- The paper introduces DiffMa, a diffusion model using a State-Space Mamba to improve CT to MRI conversion.
- Utilizing Spiral-Scan and soft masking, the model preserves spatial continuity and emphasizes critical tissue details.
- Experimental results on the SynthRAD2023 dataset show superior SSIM performance compared to CNN, ViT, and similar models.
Soft Masked Mamba Diffusion Model for CT to MRI Conversion
The paper "Soft Masked Mamba Diffusion Model for CT to MRI Conversion" (2406.15910) introduces an innovative framework focused on improving the conversion of CT images to MRI using a diffusion model named Diffusion Mamba (DiffMa). This framework employs a State-Space Model (SSM) termed Mamba, enhancing efficiency in generating high-fidelity MRI images from CT scans. The model addresses limitations like spatial continuity and cross-sequence attention, pivotal for medical imaging tasks.
Diffusion Mamba Framework
DiffMa replaces traditional CNN and ViT backbones with the Mamba model, leveraging linear computational efficiency and a global receptive field. The introduction of the Spiral-Scan and soft masking mechanisms allows this model to better preserve spatial continuity and focus on significant patches, essential in MRI generation where capturing intricate details is crucial.
DiffMa proves superior in handling 2D spatial inputs through its Spiral-Scan approach, maintaining the continuity of scanned sequences. The framework integrates Mamba with a soft mask module, incorporating Cross-Sequence Attention, which further refines the focus on critical tissue areas for CT to MRI conversion.
Figure 1: The Diffusion Mamba (DiffMa) framework. Left: The overall framework of Diffusion. Middle: Details of Mamba blocks. Right: Details of Mamba with Spiral-Scan.
Key Components
Spiral-Scan Mechanism
The Spiral-Scan strategy allows Mamba to manage spatial inputs effectively by maintaining spatial continuity during the sequence scan. This mechanism prevents disruption of spatial integrity when handling 2D patches, thus enhancing the model's ability to generate highly detailed MRI images.
Figure 2: The 2D Image Spiral-Scan. Eight schemes are employed to maintain structural information continuity.
Soft Mask with Vision Embedder
DiffMa incorporates a soft mask facilitated by a Vision Embedder, which produces token-level weights to prioritize patches vital for MRI generation. This component bridges the gap by focusing on the cross-sequence variation, allowing the model to emphasize more critical areas, thereby refining the image quality output.

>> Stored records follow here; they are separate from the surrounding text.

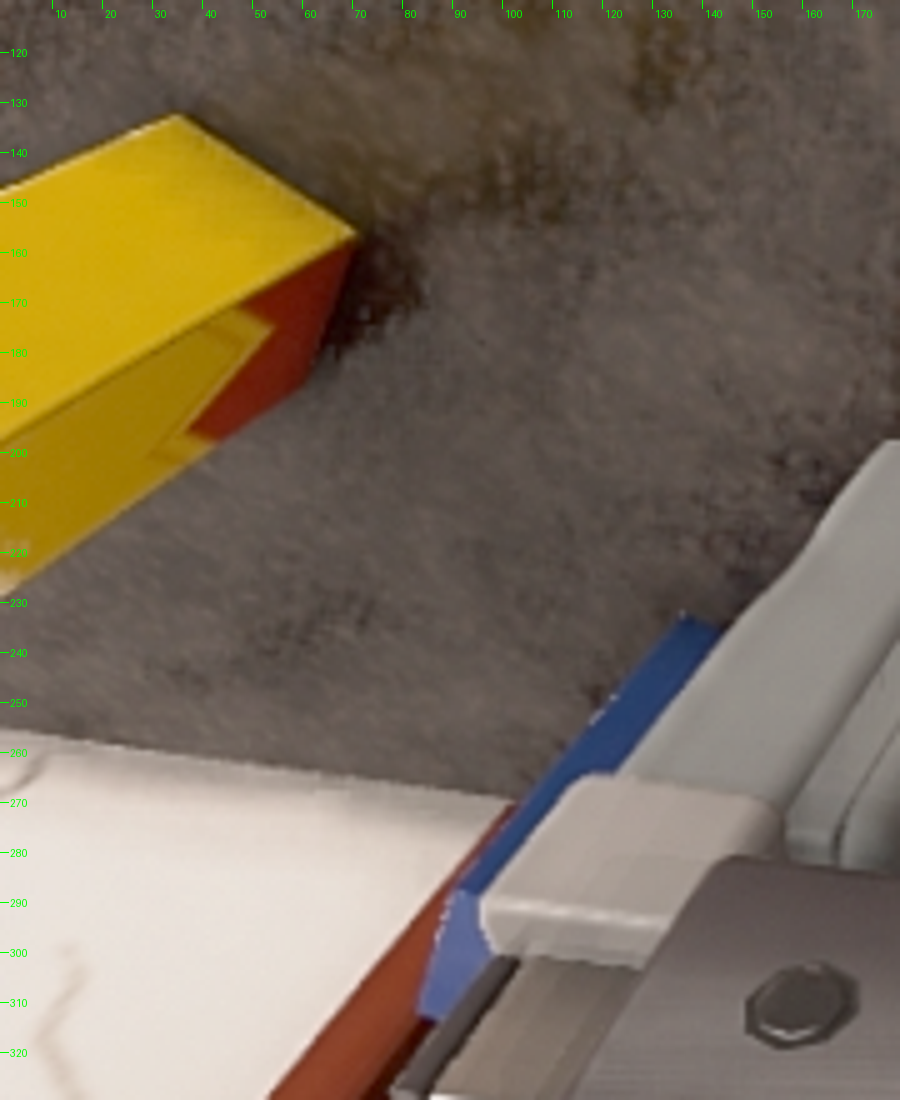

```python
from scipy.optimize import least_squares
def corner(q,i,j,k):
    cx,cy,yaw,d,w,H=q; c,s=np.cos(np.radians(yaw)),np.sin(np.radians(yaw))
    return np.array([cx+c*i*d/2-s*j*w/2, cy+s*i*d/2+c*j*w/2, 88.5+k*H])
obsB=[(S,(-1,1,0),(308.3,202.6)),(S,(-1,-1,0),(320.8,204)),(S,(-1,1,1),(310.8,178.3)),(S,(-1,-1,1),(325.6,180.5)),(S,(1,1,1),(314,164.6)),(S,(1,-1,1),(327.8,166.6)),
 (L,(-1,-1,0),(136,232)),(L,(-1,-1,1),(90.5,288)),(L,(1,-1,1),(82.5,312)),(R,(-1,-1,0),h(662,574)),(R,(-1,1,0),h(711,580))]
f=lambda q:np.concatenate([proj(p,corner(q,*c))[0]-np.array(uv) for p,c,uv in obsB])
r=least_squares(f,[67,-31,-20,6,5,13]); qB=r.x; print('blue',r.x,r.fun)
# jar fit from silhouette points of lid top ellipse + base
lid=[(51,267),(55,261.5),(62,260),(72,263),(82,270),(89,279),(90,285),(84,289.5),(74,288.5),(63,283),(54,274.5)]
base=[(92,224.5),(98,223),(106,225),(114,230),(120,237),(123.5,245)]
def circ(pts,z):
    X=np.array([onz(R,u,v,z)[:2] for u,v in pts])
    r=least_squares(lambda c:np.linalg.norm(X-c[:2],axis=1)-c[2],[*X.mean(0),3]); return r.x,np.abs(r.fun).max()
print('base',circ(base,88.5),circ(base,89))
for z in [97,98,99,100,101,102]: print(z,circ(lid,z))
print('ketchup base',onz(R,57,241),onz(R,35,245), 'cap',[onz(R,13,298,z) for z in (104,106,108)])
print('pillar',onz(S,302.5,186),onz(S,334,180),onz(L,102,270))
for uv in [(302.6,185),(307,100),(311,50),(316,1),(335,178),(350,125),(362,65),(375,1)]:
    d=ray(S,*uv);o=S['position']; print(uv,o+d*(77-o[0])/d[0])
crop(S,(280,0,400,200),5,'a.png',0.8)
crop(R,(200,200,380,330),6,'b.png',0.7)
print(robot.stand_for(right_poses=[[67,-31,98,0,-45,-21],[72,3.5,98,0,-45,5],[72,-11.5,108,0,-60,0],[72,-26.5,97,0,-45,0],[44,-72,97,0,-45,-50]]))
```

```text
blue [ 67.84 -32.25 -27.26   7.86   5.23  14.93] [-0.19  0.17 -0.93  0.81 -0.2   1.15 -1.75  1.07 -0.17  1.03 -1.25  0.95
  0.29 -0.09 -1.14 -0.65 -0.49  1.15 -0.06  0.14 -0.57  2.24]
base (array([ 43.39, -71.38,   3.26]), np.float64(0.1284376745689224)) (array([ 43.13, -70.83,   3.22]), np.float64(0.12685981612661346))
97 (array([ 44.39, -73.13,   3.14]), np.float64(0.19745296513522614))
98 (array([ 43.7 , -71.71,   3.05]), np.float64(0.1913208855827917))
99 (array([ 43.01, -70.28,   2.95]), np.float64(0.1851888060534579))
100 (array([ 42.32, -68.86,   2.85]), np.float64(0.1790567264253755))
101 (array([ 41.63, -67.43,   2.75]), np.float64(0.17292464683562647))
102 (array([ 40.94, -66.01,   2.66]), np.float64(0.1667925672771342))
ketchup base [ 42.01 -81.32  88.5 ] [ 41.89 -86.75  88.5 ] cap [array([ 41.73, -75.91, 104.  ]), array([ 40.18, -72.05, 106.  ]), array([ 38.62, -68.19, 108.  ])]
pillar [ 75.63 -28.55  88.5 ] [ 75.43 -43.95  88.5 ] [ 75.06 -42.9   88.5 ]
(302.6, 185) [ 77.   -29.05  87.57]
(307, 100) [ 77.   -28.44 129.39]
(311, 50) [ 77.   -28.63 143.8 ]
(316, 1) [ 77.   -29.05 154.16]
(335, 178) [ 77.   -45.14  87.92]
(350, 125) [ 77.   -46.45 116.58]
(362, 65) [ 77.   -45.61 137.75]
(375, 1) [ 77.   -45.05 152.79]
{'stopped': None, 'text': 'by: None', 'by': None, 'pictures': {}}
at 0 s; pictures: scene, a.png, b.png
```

Figure 3: Visualization of patch significance from latent pelvic images indicating importance through circle size and darkness.
Computational Efficiency
By using SSMs, specifically the Mamba model, DiffMa achieves a linear complexity conducive to processing long sequences efficiently. In contrast with architectures based on CNNs and ViTs, DiffMa maintains a manageable computational overhead while retaining a global understanding, beneficial for producing high-quality medical images.
Experimental Results
The effectiveness of DiffMa was validated on the SynthRAD2023 dataset, focusing on converting CT to MRI for brain and pelvic scans. Compared to other models such as LDM, DiT, and various Mamba-based architectures, DiffMa demonstrated superior performance, particularly through SSIM metrics, highlighting its capability in maintaining structural integrity and detail.
(Figure 4 and Figure 5)
Figure 4: Visualizations of brain CT to MRI conversion. DiffMa outperformed in structural preservation.
Figure 5: Visualizations of pelvis CT to MRI conversion showcasing enhanced detail fidelity.
Conclusion
Diffusion Mamba represents a significant advancement in medical image synthesis, notably in CT to MRI conversion, by leveraging Mamba's efficient processing and innovative scan and attention mechanisms. Future directions may involve exploring more complex conditions and expanding the adaptability of the Mamba for diverse medical imaging tasks, potentially enhancing diagnostic methodologies through efficient, high-quality image generation.